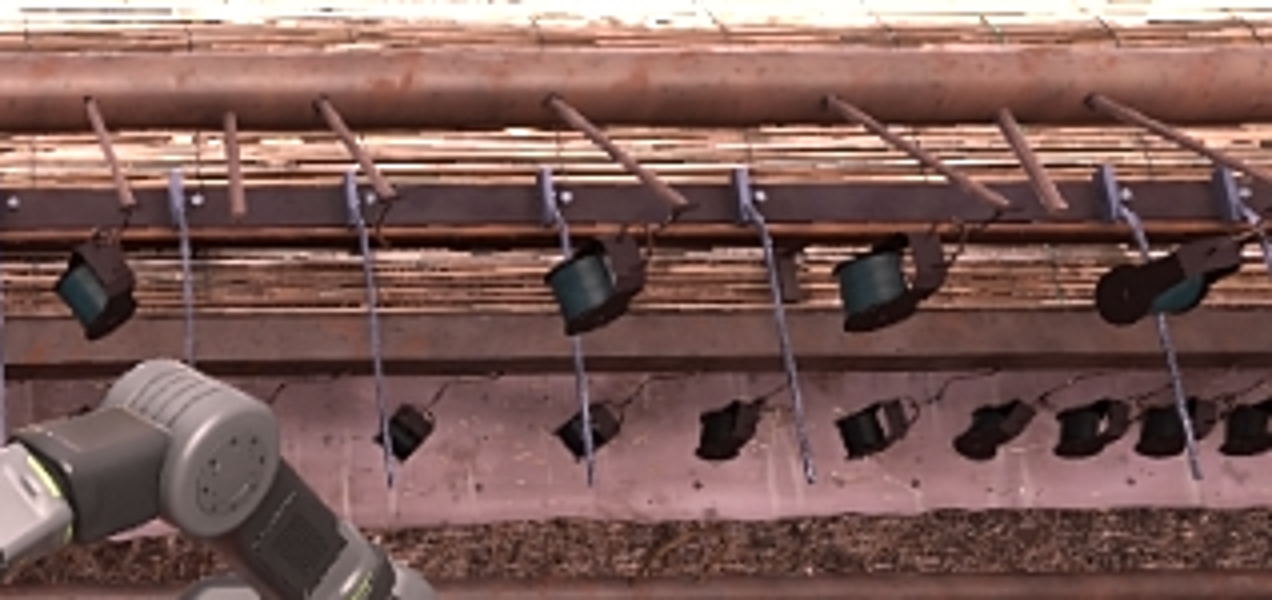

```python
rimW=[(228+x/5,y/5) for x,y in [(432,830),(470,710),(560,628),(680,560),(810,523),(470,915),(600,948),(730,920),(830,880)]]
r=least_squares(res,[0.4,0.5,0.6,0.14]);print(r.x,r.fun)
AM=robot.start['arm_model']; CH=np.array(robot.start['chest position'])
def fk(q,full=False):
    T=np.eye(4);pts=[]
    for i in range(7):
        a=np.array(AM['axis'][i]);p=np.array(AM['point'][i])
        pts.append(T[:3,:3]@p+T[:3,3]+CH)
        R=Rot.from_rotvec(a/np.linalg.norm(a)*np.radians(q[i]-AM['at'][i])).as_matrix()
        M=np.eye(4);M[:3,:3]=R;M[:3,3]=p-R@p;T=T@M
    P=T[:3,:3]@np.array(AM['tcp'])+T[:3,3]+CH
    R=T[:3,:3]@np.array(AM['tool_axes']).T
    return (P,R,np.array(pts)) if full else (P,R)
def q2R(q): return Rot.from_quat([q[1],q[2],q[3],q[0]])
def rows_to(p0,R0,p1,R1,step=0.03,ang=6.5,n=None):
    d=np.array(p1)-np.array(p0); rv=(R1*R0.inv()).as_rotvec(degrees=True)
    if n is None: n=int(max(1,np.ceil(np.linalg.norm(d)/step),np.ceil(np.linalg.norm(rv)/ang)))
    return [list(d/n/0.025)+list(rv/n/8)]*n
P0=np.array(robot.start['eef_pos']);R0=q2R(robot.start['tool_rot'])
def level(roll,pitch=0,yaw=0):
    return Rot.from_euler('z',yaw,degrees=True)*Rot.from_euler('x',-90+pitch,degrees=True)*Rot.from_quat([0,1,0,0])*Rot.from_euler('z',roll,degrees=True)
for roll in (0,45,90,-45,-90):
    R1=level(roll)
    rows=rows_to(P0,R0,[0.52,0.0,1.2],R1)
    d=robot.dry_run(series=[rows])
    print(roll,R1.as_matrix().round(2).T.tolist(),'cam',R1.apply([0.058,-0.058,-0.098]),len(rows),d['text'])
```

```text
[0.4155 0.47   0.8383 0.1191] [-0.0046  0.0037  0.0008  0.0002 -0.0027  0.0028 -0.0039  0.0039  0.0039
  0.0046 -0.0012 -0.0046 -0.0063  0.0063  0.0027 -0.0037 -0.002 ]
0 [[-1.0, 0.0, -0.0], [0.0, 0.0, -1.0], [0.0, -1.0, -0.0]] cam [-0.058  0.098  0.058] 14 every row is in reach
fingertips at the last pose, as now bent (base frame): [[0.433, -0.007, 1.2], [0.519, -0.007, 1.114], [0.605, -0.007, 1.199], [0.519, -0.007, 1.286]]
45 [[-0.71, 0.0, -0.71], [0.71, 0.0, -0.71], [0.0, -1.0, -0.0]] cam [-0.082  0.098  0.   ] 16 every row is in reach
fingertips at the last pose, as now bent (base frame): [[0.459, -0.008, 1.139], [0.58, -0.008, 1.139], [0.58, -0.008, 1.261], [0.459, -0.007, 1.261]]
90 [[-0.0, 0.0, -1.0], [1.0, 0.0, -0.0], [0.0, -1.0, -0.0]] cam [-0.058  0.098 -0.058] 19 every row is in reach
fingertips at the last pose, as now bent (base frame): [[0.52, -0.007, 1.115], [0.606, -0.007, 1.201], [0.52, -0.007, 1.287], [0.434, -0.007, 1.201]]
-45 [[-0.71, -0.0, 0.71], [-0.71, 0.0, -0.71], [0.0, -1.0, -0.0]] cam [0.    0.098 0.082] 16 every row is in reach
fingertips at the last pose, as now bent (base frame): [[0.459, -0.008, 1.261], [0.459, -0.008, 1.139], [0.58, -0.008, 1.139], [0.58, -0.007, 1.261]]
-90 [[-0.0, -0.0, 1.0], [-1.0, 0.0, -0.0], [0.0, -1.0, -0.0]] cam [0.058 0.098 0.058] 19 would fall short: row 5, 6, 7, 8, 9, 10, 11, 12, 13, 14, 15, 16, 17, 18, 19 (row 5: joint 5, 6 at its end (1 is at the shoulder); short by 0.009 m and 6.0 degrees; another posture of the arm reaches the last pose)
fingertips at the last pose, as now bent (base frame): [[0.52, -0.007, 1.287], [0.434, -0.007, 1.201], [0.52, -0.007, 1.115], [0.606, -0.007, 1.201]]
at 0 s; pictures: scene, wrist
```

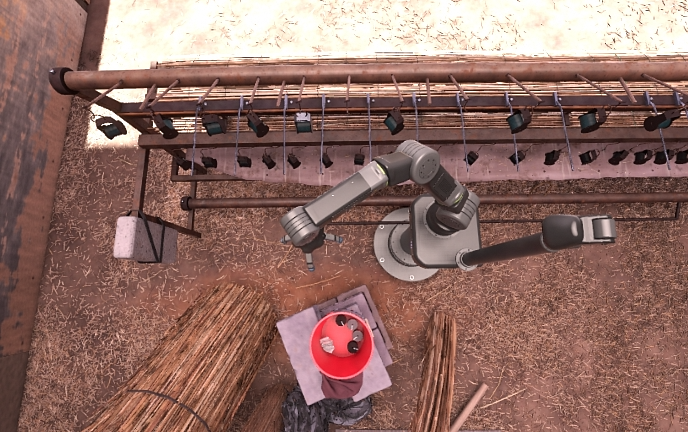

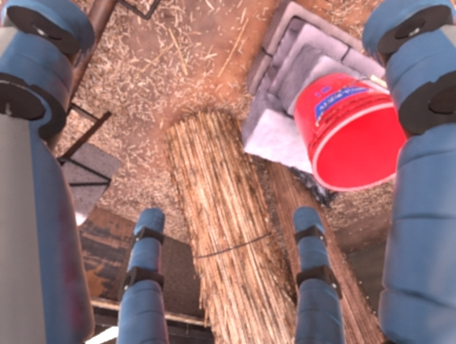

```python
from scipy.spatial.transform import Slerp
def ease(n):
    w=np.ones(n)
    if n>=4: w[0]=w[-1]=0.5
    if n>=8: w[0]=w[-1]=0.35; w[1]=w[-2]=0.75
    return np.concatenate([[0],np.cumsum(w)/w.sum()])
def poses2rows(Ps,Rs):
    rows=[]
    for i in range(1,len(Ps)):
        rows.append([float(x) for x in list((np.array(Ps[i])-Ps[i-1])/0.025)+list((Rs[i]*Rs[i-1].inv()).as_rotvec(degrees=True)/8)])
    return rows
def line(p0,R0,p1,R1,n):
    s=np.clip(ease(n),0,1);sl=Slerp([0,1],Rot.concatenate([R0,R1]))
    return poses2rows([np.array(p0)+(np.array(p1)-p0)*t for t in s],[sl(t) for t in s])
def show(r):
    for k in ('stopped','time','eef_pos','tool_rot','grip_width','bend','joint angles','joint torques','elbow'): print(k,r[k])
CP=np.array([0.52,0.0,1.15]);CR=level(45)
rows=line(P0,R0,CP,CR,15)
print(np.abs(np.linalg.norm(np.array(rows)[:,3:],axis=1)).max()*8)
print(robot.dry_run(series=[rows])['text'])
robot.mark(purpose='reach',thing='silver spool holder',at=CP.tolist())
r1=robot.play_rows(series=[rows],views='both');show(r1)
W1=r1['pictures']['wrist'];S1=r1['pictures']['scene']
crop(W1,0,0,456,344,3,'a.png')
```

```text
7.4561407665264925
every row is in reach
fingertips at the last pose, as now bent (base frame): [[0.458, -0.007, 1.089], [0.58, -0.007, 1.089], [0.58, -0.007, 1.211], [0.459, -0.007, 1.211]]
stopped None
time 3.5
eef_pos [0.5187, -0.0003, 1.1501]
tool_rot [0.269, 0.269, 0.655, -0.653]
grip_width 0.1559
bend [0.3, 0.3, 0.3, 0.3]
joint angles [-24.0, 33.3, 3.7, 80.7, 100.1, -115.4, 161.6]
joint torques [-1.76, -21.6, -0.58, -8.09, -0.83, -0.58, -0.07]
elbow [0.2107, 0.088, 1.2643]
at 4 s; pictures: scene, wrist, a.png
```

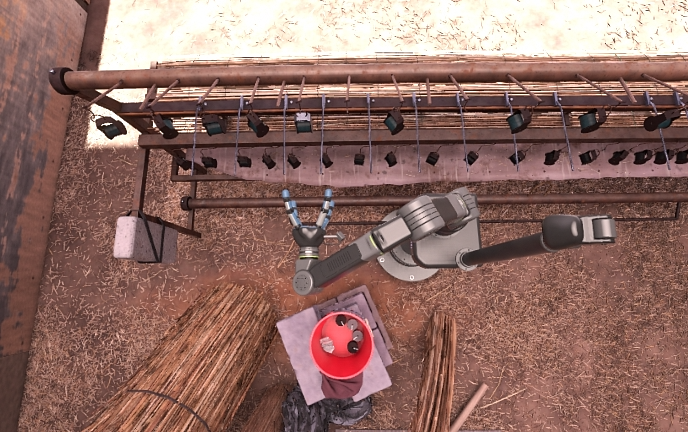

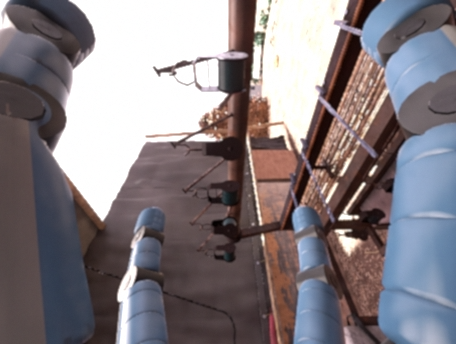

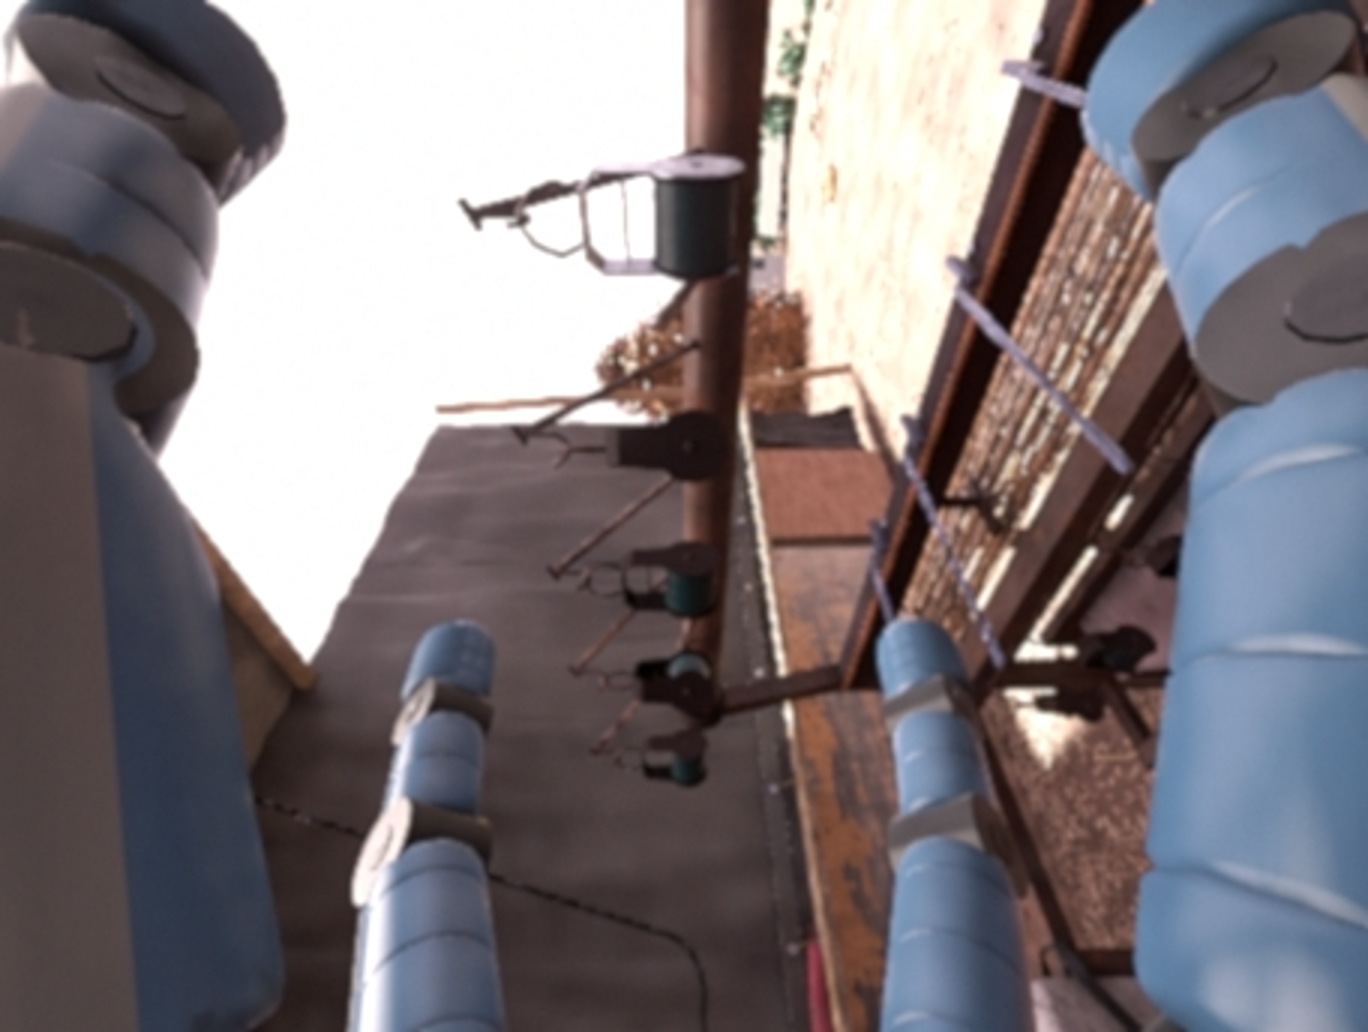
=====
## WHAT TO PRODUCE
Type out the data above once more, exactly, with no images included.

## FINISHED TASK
```python
rimW=[(228+x/5,y/5) for x,y in [(432,830),(470,710),(560,628),(680,560),(810,523),(470,915),(600,948),(730,920),(830,880)]]
r=least_squares(res,[0.4,0.5,0.6,0.14]);print(r.x,r.fun)
AM=robot.start['arm_model']; CH=np.array(robot.start['chest position'])
def fk(q,full=False):
    T=np.eye(4);pts=[]
    for i in range(7):
        a=np.array(AM['axis'][i]);p=np.array(AM['point'][i])
        pts.append(T[:3,:3]@p+T[:3,3]+CH)
        R=Rot.from_rotvec(a/np.linalg.norm(a)*np.radians(q[i]-AM['at'][i])).as_matrix()
        M=np.eye(4);M[:3,:3]=R;M[:3,3]=p-R@p;T=T@M
    P=T[:3,:3]@np.array(AM['tcp'])+T[:3,3]+CH
    R=T[:3,:3]@np.array(AM['tool_axes']).T
    return (P,R,np.array(pts)) if full else (P,R)
def q2R(q): return Rot.from_quat([q[1],q[2],q[3],q[0]])
def rows_to(p0,R0,p1,R1,step=0.03,ang=6.5,n=None):
    d=np.array(p1)-np.array(p0); rv=(R1*R0.inv()).as_rotvec(degrees=True)
    if n is None: n=int(max(1,np.ceil(np.linalg.norm(d)/step),np.ceil(np.linalg.norm(rv)/ang)))
    return [list(d/n/0.025)+list(rv/n/8)]*n
P0=np.array(robot.start['eef_pos']);R0=q2R(robot.start['tool_rot'])
def level(roll,pitch=0,yaw=0):
    return Rot.from_euler('z',yaw,degrees=True)*Rot.from_euler('x',-90+pitch,degrees=True)*Rot.from_quat([0,1,0,0])*Rot.from_euler('z',roll,degrees=True)
for roll in (0,45,90,-45,-90):
    R1=level(roll)
    rows=rows_to(P0,R0,[0.52,0.0,1.2],R1)
    d=robot.dry_run(series=[rows])
    print(roll,R1.as_matrix().round(2).T.tolist(),'cam',R1.apply([0.058,-0.058,-0.098]),len(rows),d['text'])
```

```text
[0.4155 0.47   0.8383 0.1191] [-0.0046  0.0037  0.0008  0.0002 -0.0027  0.0028 -0.0039  0.0039  0.0039
  0.0046 -0.0012 -0.0046 -0.0063  0.0063  0.0027 -0.0037 -0.002 ]
0 [[-1.0, 0.0, -0.0], [0.0, 0.0, -1.0], [0.0, -1.0, -0.0]] cam [-0.058  0.098  0.058] 14 every row is in reach
fingertips at the last pose, as now bent (base frame): [[0.433, -0.007, 1.2], [0.519, -0.007, 1.114], [0.605, -0.007, 1.199], [0.519, -0.007, 1.286]]
45 [[-0.71, 0.0, -0.71], [0.71, 0.0, -0.71], [0.0, -1.0, -0.0]] cam [-0.082  0.098  0.   ] 16 every row is in reach
fingertips at the last pose, as now bent (base frame): [[0.459, -0.008, 1.139], [0.58, -0.008, 1.139], [0.58, -0.008, 1.261], [0.459, -0.007, 1.261]]
90 [[-0.0, 0.0, -1.0], [1.0, 0.0, -0.0], [0.0, -1.0, -0.0]] cam [-0.058  0.098 -0.058] 19 every row is in reach
fingertips at the last pose, as now bent (base frame): [[0.52, -0.007, 1.115], [0.606, -0.007, 1.201], [0.52, -0.007, 1.287], [0.434, -0.007, 1.201]]
-45 [[-0.71, -0.0, 0.71], [-0.71, 0.0, -0.71], [0.0, -1.0, -0.0]] cam [0.    0.098 0.082] 16 every row is in reach
fingertips at the last pose, as now bent (base frame): [[0.459, -0.008, 1.261], [0.459, -0.008, 1.139], [0.58, -0.008, 1.139], [0.58, -0.007, 1.261]]
-90 [[-0.0, -0.0, 1.0], [-1.0, 0.0, -0.0], [0.0, -1.0, -0.0]] cam [0.058 0.098 0.058] 19 would fall short: row 5, 6, 7, 8, 9, 10, 11, 12, 13, 14, 15, 16, 17, 18, 19 (row 5: joint 5, 6 at its end (1 is at the shoulder); short by 0.009 m and 6.0 degrees; another posture of the arm reaches the last pose)
fingertips at the last pose, as now bent (base frame): [[0.52, -0.007, 1.287], [0.434, -0.007, 1.201], [0.52, -0.007, 1.115], [0.606, -0.007, 1.201]]
at 0 s; pictures: scene, wrist
```



```python
from scipy.spatial.transform import Slerp
def ease(n):
    w=np.ones(n)
    if n>=4: w[0]=w[-1]=0.5
    if n>=8: w[0]=w[-1]=0.35; w[1]=w[-2]=0.75
    return np.concatenate([[0],np.cumsum(w)/w.sum()])
def poses2rows(Ps,Rs):
    rows=[]
    for i in range(1,len(Ps)):
        rows.append([float(x) for x in list((np.array(Ps[i])-Ps[i-1])/0.025)+list((Rs[i]*Rs[i-1].inv()).as_rotvec(degrees=True)/8)])
    return rows
def line(p0,R0,p1,R1,n):
    s=np.clip(ease(n),0,1);sl=Slerp([0,1],Rot.concatenate([R0,R1]))
    return poses2rows([np.array(p0)+(np.array(p1)-p0)*t for t in s],[sl(t) for t in s])
def show(r):
    for k in ('stopped','time','eef_pos','tool_rot','grip_width','bend','joint angles','joint torques','elbow'): print(k,r[k])
CP=np.array([0.52,0.0,1.15]);CR=level(45)
rows=line(P0,R0,CP,CR,15)
print(np.abs(np.linalg.norm(np.array(rows)[:,3:],axis=1)).max()*8)
print(robot.dry_run(series=[rows])['text'])
robot.mark(purpose='reach',thing='silver spool holder',at=CP.tolist())
r1=robot.play_rows(series=[rows],views='both');show(r1)
W1=r1['pictures']['wrist'];S1=r1['pictures']['scene']
crop(W1,0,0,456,344,3,'a.png')
```

```text
7.4561407665264925
every row is in reach
fingertips at the last pose, as now bent (base frame): [[0.458, -0.007, 1.089], [0.58, -0.007, 1.089], [0.58, -0.007, 1.211], [0.459, -0.007, 1.211]]
stopped None
time 3.5
eef_pos [0.5187, -0.0003, 1.1501]
tool_rot [0.269, 0.269, 0.655, -0.653]
grip_width 0.1559
bend [0.3, 0.3, 0.3, 0.3]
joint angles [-24.0, 33.3, 3.7, 80.7, 100.1, -115.4, 161.6]
joint torques [-1.76, -21.6, -0.58, -8.09, -0.83, -0.58, -0.07]
elbow [0.2107, 0.088, 1.2643]
at 4 s; pictures: scene, wrist, a.png
```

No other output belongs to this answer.